Pubblichiamo un recente scambio epistolare tra due Viandanti. Non stiamo scivolando in una deriva autoreferenziale. È che spesso da questi scambi nascono delle idee, che vengono poi tradotte in pezzi da postare sul sito: ma questa volta si è preferito puntare direttamente sugli originali, perché si prestavano bene a mostrare come per venire alla luce le idee compiano talvolta strani giri. Non solo: più banalmente, ci sembra testimonino che pure attraverso la comunicazione digitale è possibile un confronto costruttivo. Con buona pace di Mc Luhan, non è sempre il mezzo a fare il messaggio. Qualche volta, se ai due capi del filo c’è gente che pensa con la propria testa, il mezzo rimane ciò che deve essere, uno strumento al servizio della conoscenza.

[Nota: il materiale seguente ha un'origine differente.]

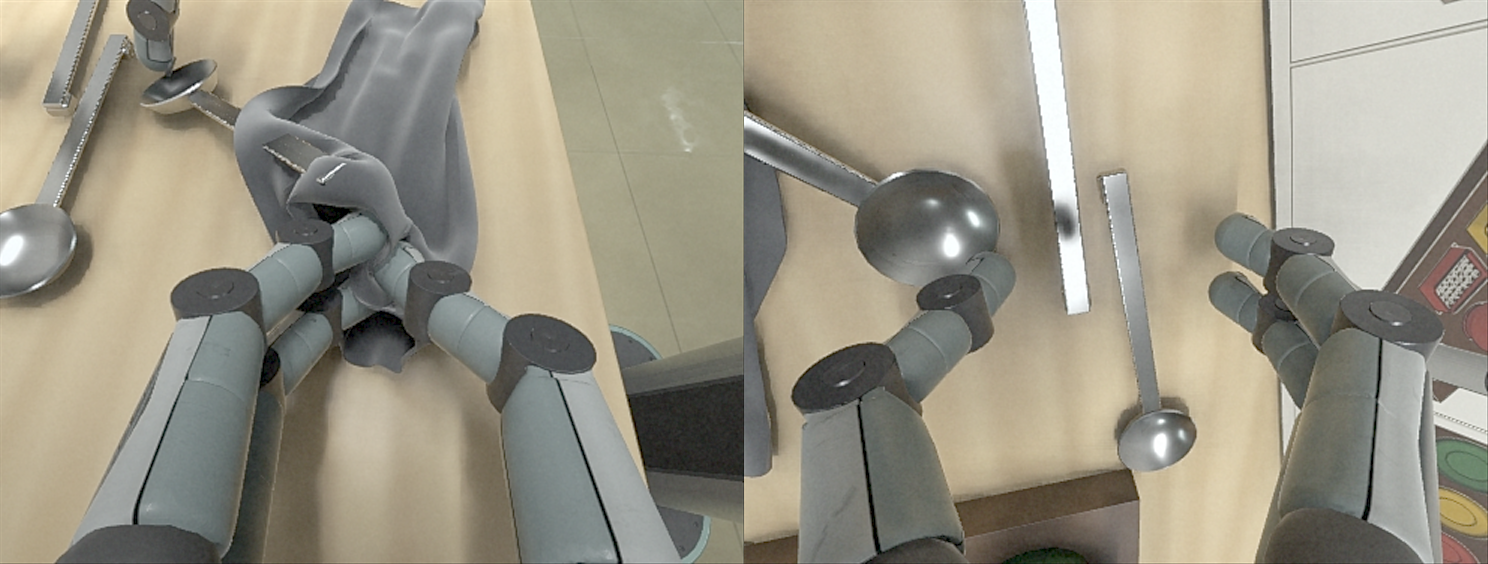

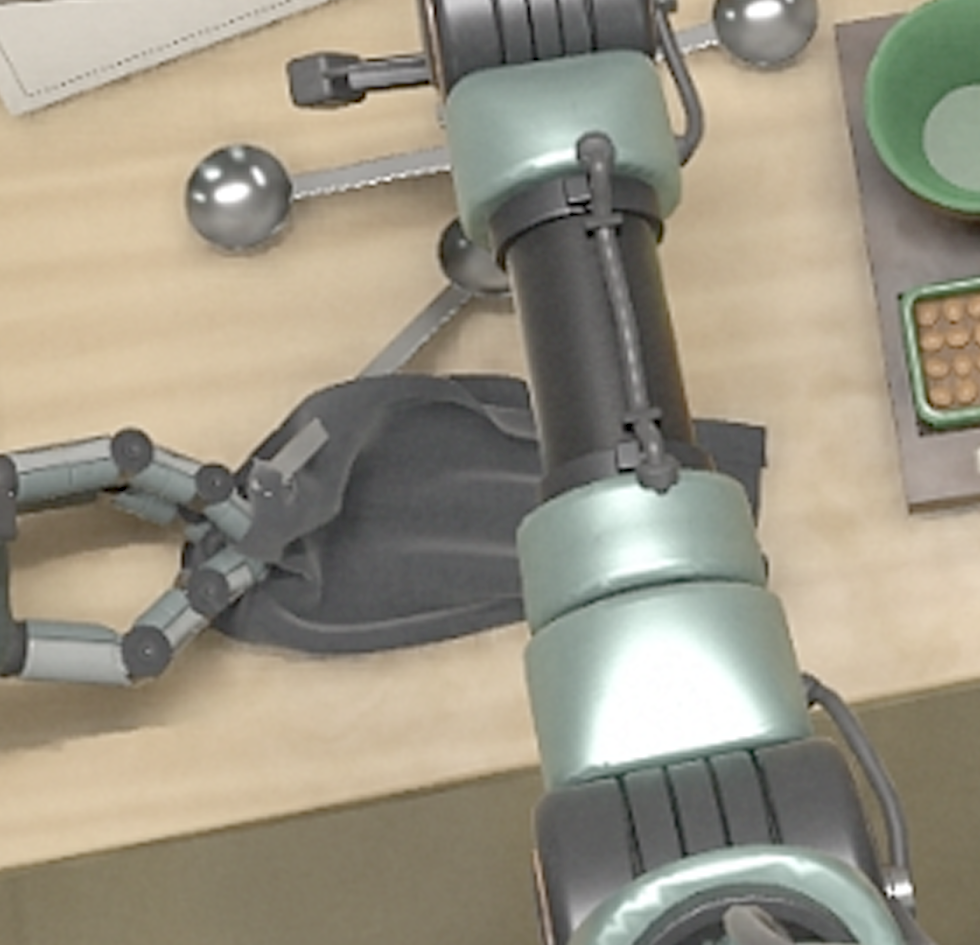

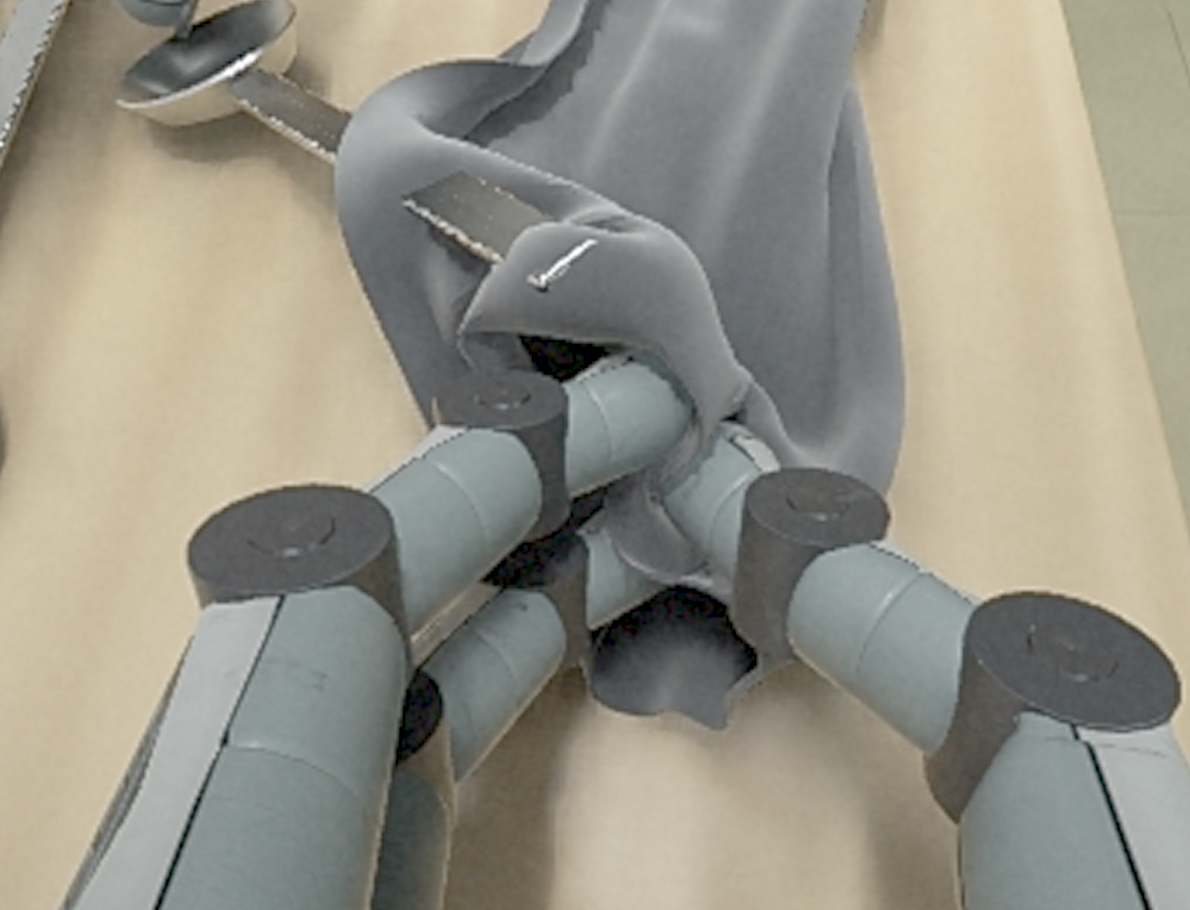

Diversamente idioti 02 Vincent-Munier-La-Panthere-des-neiges-est-un-hommage-a-la-Beaute

Niente scuse

di Vittorio, 27 ottobre

Diversamente idioti 02 Wilfred ThesigerCiao Paolo, ti scrivo anzitutto per ringraziarti di avermi procurato il bellissimo documentario su Vincent Munier e sulla sua caccia alle immagini del “Leopardo delle Nevi” (così si chiama, ma i francesi, vai a sapere perché, lo chiamano la Panthère des Neiges. Qui ci vorrebbe un consulto con un etologo di lingua francese, che sappia di cosa parliamo e che ci spieghi perché quello che noi – e Peter Matthiessen – chiamiamo leopardo, per loro è panthère). Grazie inoltre per avermi restituito l’autobiografia di Thesiger, che mi è sembrata si interessante come si dice, ma anche complessa come la vita che lui ha vissuto. Io, comunissimo mortale, ne ho letto solo una parte: le straordinarie esperienze raccontate ne La vita a modo mio mi hanno lasciato basito, ma anche intimorito dall’infi nità di luoghi e di persone a noi perfettamente sconosciuti, mai sentiti prima. Non che non sia abituato a leggere storie in paesi fuori dall’ordinario, anzi, sono la mia passione, ma Thesiger, che già mi aveva deliziato con Sabbie Arabe (Arab Sands) e con il meraviglioso Quando gli arabi vivevano sull’acqua (The Marsh Arab), in questa sua biografia mi fa smarrire in un universo troppo ignoto, soprattutto per la parte che si svolge in Eritrea, Abissinia, Dancalia, etc. E poi, diciamolo, è grande anche nei suoi difetti, primo fra tutti la caccia grossa. Certo, erano altri tempi, ma leggere di stragi di animali oggi rari o quasi estinti mi lascia sbigottito, benché io non abbia mai fatto nulla per proteggerli, se non dedicare loro un amorevole pensiero, e coltivi un’innata repulsione verso le armi. Insomma, mi si perdoni ma non riesco a leggere questa biografia mettendomi nei panni dell’autore.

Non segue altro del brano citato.